The Department of Pesticide Regulation partnered with a farmworker advocacy group to host an event dubbed a Toxic Tour of Santa Maria farms last Saturday, stoking outrage among farm groups. While the department has distanced itself from the inflammatory language, it did not buckle to industry pressure and back out of the event, heralding it instead as an opportunity to closely engage with the environmental justice community.

The event fell on the heels of the state passing a dramatic increase on the mill assessment to fund DPR programs and activities. Farm groups worry the added revenue from the sales tax will finance more such tours.

Last week Agri-Pulse obtained a flyer promoting the event, with DPR’s logo featured prominently at the top. The image appears to show children running away from a farm. DPR’s partner in the event was the Central Coast Alliance United for a Sustainable Economy, or CAUSE. The same group is pushing Santa Barbara County to boost the minimum wage for farmworkers to $26 per hour.

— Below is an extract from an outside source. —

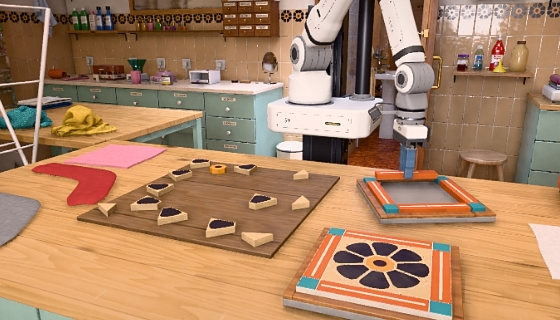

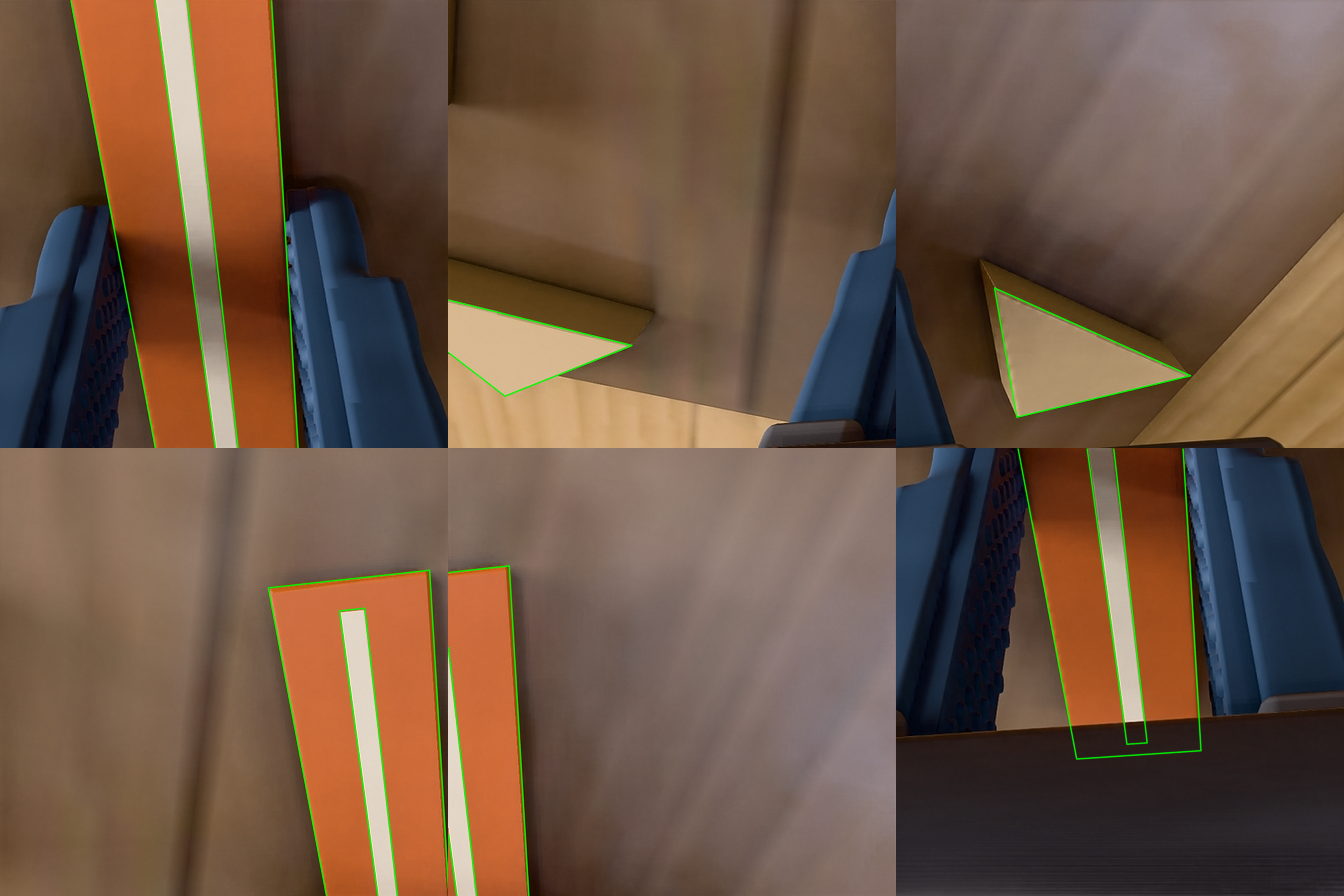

The notion of a toxic tour traces back to the U.S. EPA, which has funded educational visits to superfund sites inundated with hazardous contamination. DPR’s toxic tour included farms and oil wells, but not superfund sites. Officials from DPR as well as the California Air Resources Board traveled to Santa Maria to board a bus with CAUSE organizers and local high school students. They drove around local farm fields and stopped at school sites to discuss the nearby agricultural operations.

The department decided to partner with CAUSE on the tour without reaching out to growers,  raising confusion and frustrations in the farming community and with the local agricultural commissioners tasked with enforcing DPR’s regulations.

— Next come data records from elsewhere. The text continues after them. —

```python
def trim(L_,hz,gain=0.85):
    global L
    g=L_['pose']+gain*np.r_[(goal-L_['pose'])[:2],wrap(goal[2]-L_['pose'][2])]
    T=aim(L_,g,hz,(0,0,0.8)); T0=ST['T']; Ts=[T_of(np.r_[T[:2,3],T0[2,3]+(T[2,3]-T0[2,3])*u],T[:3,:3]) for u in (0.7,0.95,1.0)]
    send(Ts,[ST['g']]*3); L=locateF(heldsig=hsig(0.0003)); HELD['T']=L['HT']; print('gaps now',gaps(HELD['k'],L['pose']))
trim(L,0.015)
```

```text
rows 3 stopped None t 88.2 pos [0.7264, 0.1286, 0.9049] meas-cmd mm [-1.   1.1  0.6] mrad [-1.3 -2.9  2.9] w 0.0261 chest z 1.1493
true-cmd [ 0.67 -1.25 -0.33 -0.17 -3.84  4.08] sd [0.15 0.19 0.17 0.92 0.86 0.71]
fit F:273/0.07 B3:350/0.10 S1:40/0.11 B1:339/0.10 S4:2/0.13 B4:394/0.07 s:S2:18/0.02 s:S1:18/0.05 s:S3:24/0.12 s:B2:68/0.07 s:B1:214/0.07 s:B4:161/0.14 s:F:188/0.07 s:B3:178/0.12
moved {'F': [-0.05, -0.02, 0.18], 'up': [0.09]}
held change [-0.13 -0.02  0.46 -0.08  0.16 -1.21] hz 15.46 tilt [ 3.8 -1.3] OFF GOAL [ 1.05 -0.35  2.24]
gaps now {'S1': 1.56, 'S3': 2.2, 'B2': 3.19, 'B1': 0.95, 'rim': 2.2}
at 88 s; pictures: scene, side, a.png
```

Maureen McGuire, executive director of the Ventura County Farm Bureau, wondered why the department would allow CAUSE to conflate environmental disasters with farm tours. McGuire led an industry response to counter the provocative language and to urge closer collaboration with farmers. The coalition she formed encompasses county and state farm bureaus, the California Strawberry Commission and local business development associations. In a letter to DPR Director Julie Henderson, it called on the department to immediately withdraw its participation and its endorsement of the activist-led event.

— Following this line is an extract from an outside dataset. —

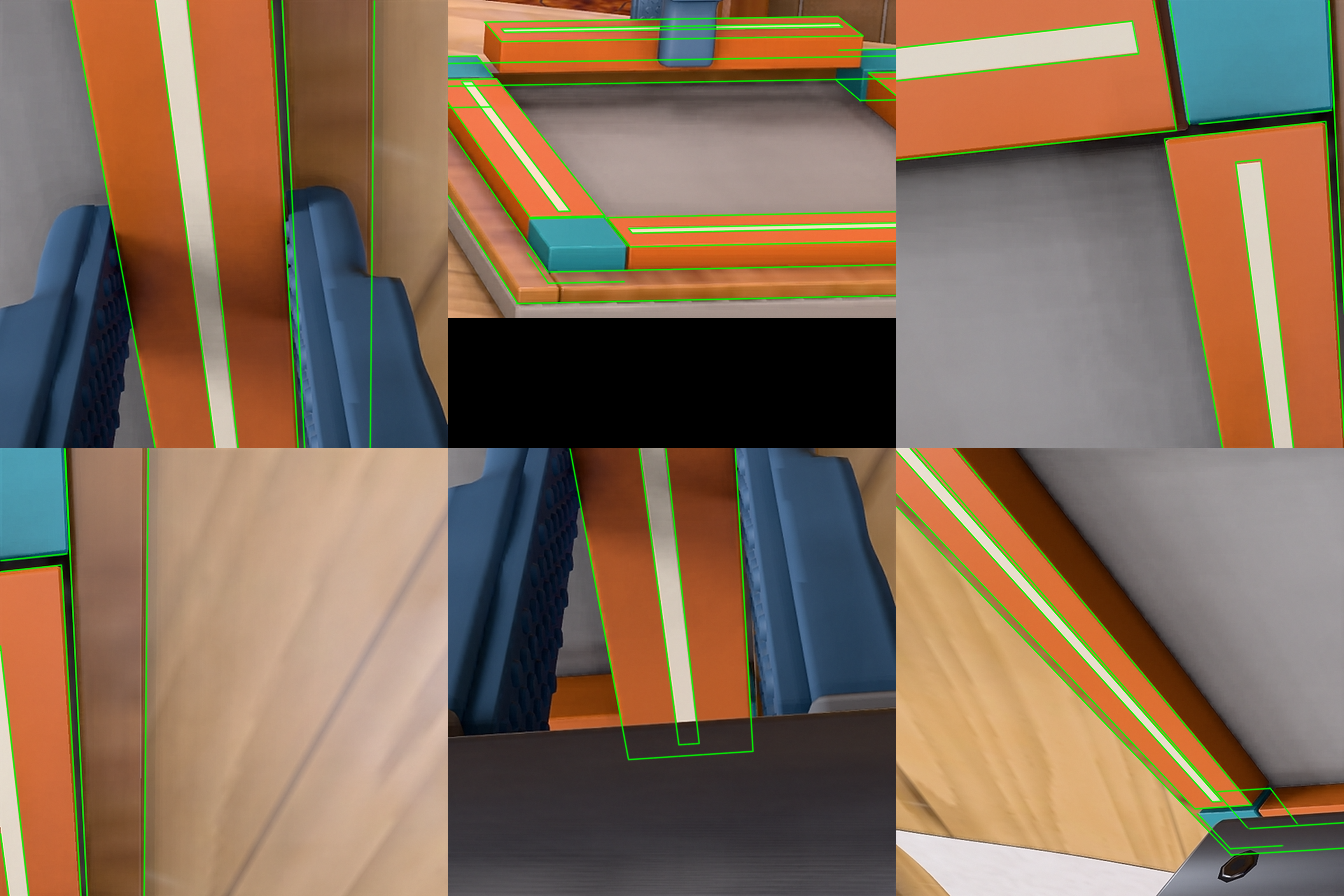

Insinuating that agricultural operations are toxic fosters bias, promotes activism over lawful regulation and targets compliant businesses. It serves to damage DPR’s integrity and erode the trust of the agriculture community it serves, according to the letter.

DPR Toxic Tour DPR's Toxic Tour flier provoked ag outcry.
The coalition seized on a DPR report issued last week showing no pesticides exceeded the safe screening levels in 2023. Anything higher would indicate a potential spray drift violation. Just 5% of the sample analyses contained any trace of pesticides. Characterizing the industry as toxic is “not only factually incorrect but also a gross misrepresentation of a sector that embodies cultural heritage, resilience, and economic stability,” according to the letter.

The coalition speculates that endorsing the event with the DPR logo “effectively deputized non-government activist groups, granting these groups implied regulatory authority to act under DPR’s authority.” They called it a dangerous precedent, since the same activists have violated reentry intervals for fields after applications, harassed workers and disturbed operations “under the guise of public interest.”

McGuire worried the event would single out growers to be surveilled by activists as well as officials and said it poses a risk to growers.

“DPR's role is to be the impartial regulator,” she told Agri-Pulse. “When you start taking action in the communities, you really need to work with people in the communities.”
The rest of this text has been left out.